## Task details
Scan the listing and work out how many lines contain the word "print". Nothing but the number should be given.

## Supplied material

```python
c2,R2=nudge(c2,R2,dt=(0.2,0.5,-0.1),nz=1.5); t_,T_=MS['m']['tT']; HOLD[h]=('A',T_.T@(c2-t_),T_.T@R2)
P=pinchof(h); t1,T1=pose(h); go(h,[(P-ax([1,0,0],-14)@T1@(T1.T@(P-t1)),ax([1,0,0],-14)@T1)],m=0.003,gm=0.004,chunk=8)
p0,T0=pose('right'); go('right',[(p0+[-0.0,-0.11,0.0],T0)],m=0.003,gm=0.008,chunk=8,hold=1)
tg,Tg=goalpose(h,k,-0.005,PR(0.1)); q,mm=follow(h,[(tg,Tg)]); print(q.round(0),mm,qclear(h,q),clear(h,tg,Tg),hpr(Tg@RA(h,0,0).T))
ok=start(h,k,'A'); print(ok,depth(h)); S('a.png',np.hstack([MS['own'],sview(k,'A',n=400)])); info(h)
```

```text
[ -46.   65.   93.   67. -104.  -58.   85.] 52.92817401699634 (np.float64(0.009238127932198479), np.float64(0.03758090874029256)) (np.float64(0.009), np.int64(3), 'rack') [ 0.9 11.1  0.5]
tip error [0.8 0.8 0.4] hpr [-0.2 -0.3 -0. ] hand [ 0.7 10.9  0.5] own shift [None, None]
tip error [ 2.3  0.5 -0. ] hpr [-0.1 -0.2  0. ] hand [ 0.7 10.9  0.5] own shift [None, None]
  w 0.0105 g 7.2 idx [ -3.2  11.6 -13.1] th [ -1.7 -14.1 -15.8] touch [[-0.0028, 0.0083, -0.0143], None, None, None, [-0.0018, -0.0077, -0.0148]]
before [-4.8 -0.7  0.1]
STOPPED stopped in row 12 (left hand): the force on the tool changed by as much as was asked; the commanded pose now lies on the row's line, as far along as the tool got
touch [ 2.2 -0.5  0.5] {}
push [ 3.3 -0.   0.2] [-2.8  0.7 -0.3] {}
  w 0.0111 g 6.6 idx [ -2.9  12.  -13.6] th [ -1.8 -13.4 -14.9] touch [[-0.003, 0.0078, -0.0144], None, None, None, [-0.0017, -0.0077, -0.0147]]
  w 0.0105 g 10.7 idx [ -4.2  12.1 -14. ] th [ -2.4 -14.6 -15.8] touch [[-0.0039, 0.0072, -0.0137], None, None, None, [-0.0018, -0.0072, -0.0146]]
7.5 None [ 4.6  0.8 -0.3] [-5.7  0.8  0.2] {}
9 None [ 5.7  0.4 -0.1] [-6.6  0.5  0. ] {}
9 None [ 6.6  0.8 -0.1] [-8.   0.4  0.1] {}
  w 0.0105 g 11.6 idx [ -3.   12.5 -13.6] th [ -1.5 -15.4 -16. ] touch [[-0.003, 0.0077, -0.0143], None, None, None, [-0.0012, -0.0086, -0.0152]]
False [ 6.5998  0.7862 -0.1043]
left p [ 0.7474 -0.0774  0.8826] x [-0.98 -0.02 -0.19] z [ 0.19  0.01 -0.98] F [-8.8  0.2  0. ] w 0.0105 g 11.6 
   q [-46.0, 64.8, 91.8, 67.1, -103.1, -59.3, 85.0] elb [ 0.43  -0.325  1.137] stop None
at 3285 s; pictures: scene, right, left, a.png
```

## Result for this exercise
2